Plasticizer in lieu of up to 15% water content but within slump and effective water content limits, and added as close to placement as possible and absolutely kept wet not less than 7 days focusing particularly on the early part of that time period due to plasticizers inherent characteristic of high-heat cure.
Superplasticizer (a/k/a/superfluidizer, superfluidier, super water reducer, high range water reducer) in lieu of up to 30% of water content, but: within slump; effective equivalent water content limits; added as close to placement as possible; and absolutely kept wet not less than 7 days focusing particularly on the early part of that time period due to superplasticizers inherent characteristic of high heat cure.
Pozzolan in conformance to not less than most recent ASTM C-618 (a/k/a American Society for Testing and Materials, “Standard Specification for Coal Fly Ash and Raw or Calcined Natural Pozzolan for Use as a Mineral Admixture in Concrete”).
Chemicals in conformance to not less than most recent ASTM C-494M (a/k/a American Society for Testing and Materials, ”Standard Specification for Chemical Admixtures for Concrete”).
Again, mix amendment -each and all of which - must be made only by mutual agreement of the general residential contractor and mixmaster or dispatcher.
Comment: This home designer is warming to fiber amendment over most others for host material stability.
Compressive strength shall be rated generally not less than 3500 pounds per square inch 28-day compressive strength if placed from a batch mix; specifically not less than 4000 pounds per square inch in a garage slab-on-grade and driveway; and not less than 5000 pounds per square inch if from premixed bags.

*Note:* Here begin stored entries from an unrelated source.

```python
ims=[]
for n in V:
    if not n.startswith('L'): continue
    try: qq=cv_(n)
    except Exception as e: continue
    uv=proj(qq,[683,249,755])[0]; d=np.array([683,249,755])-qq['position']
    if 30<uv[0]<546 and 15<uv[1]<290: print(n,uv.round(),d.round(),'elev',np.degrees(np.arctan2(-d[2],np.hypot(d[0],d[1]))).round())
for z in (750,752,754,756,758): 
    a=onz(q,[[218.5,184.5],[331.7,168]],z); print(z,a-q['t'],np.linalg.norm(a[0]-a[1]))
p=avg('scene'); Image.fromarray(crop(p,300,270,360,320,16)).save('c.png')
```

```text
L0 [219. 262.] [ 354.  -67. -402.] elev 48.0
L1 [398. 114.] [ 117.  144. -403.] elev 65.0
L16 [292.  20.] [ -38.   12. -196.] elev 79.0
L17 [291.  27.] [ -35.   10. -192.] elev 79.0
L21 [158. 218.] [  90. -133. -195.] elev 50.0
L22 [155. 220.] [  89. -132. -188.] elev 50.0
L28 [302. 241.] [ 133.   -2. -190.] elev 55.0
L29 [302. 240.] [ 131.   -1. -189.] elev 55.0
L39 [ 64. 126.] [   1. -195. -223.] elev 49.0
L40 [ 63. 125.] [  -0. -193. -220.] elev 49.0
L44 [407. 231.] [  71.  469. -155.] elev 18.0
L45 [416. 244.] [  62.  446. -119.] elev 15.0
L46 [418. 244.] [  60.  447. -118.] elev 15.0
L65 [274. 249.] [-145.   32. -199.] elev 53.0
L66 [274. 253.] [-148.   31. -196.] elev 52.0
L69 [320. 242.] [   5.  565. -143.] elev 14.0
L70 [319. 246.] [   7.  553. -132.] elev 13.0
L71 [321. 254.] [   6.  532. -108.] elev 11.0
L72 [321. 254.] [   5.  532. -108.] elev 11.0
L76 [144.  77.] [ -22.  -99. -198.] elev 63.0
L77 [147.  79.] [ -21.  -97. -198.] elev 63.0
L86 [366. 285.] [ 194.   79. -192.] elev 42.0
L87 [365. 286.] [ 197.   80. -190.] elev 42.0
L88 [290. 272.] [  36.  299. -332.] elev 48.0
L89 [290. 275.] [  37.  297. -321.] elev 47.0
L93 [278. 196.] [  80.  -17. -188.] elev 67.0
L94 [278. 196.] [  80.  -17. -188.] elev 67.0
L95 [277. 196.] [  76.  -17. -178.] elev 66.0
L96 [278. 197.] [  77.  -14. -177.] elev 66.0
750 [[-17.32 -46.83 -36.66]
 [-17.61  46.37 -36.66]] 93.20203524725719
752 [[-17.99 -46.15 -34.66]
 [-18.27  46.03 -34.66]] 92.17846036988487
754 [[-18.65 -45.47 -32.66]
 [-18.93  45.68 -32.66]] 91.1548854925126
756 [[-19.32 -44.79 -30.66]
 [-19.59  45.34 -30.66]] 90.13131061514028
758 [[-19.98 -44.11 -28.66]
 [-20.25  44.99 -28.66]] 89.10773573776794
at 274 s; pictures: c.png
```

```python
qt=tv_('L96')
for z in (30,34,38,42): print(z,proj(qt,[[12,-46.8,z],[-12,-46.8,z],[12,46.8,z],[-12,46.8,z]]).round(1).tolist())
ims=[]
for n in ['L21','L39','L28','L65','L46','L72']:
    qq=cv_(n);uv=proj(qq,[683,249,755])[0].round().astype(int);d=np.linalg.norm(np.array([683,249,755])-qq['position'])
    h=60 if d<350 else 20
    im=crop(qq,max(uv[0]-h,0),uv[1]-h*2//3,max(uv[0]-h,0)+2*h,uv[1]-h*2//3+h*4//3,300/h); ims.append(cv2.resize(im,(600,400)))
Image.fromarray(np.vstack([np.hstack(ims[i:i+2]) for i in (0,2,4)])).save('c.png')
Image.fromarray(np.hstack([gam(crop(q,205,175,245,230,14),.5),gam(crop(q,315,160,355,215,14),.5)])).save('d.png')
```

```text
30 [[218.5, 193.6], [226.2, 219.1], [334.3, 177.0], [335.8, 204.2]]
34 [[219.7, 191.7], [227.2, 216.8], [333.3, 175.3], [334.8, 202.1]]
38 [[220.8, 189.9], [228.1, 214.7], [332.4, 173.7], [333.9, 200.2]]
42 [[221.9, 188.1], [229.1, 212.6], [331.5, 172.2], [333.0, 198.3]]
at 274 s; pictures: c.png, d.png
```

Air entrainment shall be at 3%-6% for footings, at 5%-8% for walls 6%-7% and for slab-on-grade in severe exposure (w/ aggregates 3/4 linear inch- 1 linear inch), at 4%-6% for slab-on-grade in moderate exposure. Air entrainment shall be applied where slabs-on-grade, walls, footings are subject to freezing. Air entrainment shall conform to not less than most recent ASTM C-260 (a/k/a American Society for Testing and Materials, “Standard Specification for Air-Entraining Admixtures for Concrete”).